Continuing with the figures, FIG. 4 depicts the sampling device 100 coupled to the bottle 322, but without the filter cap 220. As such, the filter cap 220 has been removed after at least a portion of the bottom portion 150 was inserted through the cap 325 into the bottle 322. As previously described, in some examples, the filter cap 220 may include a Luer lock connection providing a secure connection to the top portion 110 of the cannula 102 such that it is less likely to become accidently disengaged from the sampling device 100. In such an example, the filter cap 220 may have to be unscrewed from the top portion 110 of the sampling device 100. In other examples, the filter cap 220 includes a Luer slip connector and can be removed by axially separating the filter cap 220 from the sampling device 100.
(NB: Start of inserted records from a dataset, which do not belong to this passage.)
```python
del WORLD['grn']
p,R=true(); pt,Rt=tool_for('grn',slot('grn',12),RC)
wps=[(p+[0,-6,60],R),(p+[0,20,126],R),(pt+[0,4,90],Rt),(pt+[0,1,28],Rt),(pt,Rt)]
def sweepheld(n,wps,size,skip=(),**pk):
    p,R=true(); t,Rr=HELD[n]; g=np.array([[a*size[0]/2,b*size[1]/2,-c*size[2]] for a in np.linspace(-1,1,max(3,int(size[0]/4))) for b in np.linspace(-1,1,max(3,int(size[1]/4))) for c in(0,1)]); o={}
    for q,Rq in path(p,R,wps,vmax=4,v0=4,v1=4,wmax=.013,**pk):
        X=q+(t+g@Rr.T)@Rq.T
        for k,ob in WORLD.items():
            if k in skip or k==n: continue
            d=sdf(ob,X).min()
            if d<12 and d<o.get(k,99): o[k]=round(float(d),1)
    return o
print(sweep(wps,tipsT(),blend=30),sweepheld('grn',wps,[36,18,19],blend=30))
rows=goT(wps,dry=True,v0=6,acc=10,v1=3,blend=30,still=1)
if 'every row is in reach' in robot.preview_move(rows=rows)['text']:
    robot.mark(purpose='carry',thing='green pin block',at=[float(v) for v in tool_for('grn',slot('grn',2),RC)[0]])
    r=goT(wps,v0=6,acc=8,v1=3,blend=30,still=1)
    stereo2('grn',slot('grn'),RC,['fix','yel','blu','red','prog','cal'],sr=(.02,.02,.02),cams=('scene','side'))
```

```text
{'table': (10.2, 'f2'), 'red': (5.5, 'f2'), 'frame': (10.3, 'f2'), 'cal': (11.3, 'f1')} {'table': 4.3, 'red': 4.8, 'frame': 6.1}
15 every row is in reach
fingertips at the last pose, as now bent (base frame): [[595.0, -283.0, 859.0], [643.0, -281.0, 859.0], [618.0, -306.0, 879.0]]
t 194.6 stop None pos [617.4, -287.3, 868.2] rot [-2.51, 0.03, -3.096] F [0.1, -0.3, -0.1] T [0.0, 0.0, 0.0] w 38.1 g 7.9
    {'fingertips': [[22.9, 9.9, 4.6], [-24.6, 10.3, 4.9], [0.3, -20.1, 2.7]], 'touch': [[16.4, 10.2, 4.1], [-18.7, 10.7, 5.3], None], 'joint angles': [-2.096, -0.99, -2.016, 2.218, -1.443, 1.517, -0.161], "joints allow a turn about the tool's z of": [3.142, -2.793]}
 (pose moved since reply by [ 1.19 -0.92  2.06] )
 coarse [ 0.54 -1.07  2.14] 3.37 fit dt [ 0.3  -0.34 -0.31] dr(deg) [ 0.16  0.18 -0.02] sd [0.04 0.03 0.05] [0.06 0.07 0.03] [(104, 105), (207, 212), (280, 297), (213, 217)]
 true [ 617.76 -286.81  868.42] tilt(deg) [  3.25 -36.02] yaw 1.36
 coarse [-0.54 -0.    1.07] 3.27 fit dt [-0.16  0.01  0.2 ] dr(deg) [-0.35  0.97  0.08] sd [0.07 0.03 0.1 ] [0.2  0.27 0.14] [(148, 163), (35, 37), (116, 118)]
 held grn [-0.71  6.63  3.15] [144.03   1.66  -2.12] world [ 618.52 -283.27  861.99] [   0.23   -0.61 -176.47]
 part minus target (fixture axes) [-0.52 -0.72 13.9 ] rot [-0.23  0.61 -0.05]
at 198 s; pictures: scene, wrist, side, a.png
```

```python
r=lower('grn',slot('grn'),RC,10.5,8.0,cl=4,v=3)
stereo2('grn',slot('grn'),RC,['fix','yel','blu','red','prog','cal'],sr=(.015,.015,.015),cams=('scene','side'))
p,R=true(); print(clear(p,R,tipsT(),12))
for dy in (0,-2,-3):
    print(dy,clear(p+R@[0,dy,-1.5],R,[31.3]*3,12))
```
In the configuration provided in FIG. 4, i.e., the sampling device 100 coupled to the bottle 322 without the filter cap 220 or other attachment, the sampling device 100 may be configured to be used as a dropper. For example, a user may grip the middle portion 130 of the sample device 130 and turn the combined sampling device 100 and bottle 322 on their side or invert such that the sample 323 is allowed to pass through the inner diameter of the cannula 102 of the sampling device 100. The user then may balance out the sample 323 present in the bottle 322 as it reaches the top of the top portion 110 of the cannula 102 where a drop of the sample 323 will form and can be transferred for testing. No other device or component is required to use the sampling device 100 as a dropper in this dropper configuration.

FIGS. 5A and 5B provide the sampling device 100 coupled to the bottle 322 and also coupled to a syringe 528. Within examples, without having to include any other components, the syringe 528 can be coupled to the sampling device 100, and specifically the top portion 110 of the sampling device 100. For example, the syringe 528 may include a Luer connection, including either a Luer lock connection (as shown) or a Luer slip connection, that corresponds to the Luer connection of the top portion 110. For example, a female Luer connector of the syringe may correspond and mate with the outer tapered surface 112 of the top portion 110. Moreover, a female Luer lock connector of the syringe may also include threading configured to mate with the threading of the collar 114 of the top portion 110. In some examples where the top portion 110 includes a male Luer lock connector and the syringe 528 includes a female Luer lock connector, a secure connection between the syringe 528 and sampling device 100 may be created when the connector of the syringe 528 is screwed into the top portion 110 of the sampling device 100. In the configuration provided in FIGS. 5A and 5B, a portion of the sample 323 may be drawn into the syringe 528 and then be transferred for testing and analysis.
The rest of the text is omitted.